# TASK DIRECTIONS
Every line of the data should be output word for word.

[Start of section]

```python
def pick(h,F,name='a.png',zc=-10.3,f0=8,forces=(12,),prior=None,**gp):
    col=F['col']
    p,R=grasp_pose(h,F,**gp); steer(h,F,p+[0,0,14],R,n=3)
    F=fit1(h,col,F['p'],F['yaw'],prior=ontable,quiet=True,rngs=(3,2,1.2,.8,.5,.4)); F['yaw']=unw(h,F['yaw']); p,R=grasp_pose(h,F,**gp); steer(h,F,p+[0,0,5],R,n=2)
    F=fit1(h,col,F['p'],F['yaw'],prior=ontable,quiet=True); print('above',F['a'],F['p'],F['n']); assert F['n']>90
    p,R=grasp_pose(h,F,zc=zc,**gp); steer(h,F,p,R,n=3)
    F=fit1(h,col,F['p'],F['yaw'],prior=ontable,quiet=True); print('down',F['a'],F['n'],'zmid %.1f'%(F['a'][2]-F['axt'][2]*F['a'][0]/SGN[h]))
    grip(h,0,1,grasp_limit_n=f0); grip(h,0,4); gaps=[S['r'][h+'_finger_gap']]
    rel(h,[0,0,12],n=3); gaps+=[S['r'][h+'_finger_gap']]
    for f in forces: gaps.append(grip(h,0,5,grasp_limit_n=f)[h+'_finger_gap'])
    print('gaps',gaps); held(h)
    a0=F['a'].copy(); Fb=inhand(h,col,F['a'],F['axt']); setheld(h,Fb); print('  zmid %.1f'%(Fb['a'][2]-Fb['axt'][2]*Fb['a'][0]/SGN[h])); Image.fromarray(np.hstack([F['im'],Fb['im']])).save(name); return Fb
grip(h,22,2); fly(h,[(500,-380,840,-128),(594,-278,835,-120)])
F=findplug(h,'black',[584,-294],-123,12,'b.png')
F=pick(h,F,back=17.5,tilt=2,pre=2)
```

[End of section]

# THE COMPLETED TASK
```python
def pick(h,F,name='a.png',zc=-10.3,f0=8,forces=(12,),prior=None,**gp):
    col=F['col']
    p,R=grasp_pose(h,F,**gp); steer(h,F,p+[0,0,14],R,n=3)
    F=fit1(h,col,F['p'],F['yaw'],prior=ontable,quiet=True,rngs=(3,2,1.2,.8,.5,.4)); F['yaw']=unw(h,F['yaw']); p,R=grasp_pose(h,F,**gp); steer(h,F,p+[0,0,5],R,n=2)
    F=fit1(h,col,F['p'],F['yaw'],prior=ontable,quiet=True); print('above',F['a'],F['p'],F['n']); assert F['n']>90
    p,R=grasp_pose(h,F,zc=zc,**gp); steer(h,F,p,R,n=3)
    F=fit1(h,col,F['p'],F['yaw'],prior=ontable,quiet=True); print('down',F['a'],F['n'],'zmid %.1f'%(F['a'][2]-F['axt'][2]*F['a'][0]/SGN[h]))
    grip(h,0,1,grasp_limit_n=f0); grip(h,0,4); gaps=[S['r'][h+'_finger_gap']]
    rel(h,[0,0,12],n=3); gaps+=[S['r'][h+'_finger_gap']]
    for f in forces: gaps.append(grip(h,0,5,grasp_limit_n=f)[h+'_finger_gap'])
    print('gaps',gaps); held(h)
    a0=F['a'].copy(); Fb=inhand(h,col,F['a'],F['axt']); setheld(h,Fb); print('  zmid %.1f'%(Fb['a'][2]-Fb['axt'][2]*Fb['a'][0]/SGN[h])); Image.fromarray(np.hstack([F['im'],Fb['im']])).save(name); return Fb
grip(h,22,2); fly(h,[(500,-380,840,-128),(594,-278,835,-120)])
F=findplug(h,'black',[584,-294],-123,12,'b.png')
F=pick(h,F,back=17.5,tilt=2,pre=2)
```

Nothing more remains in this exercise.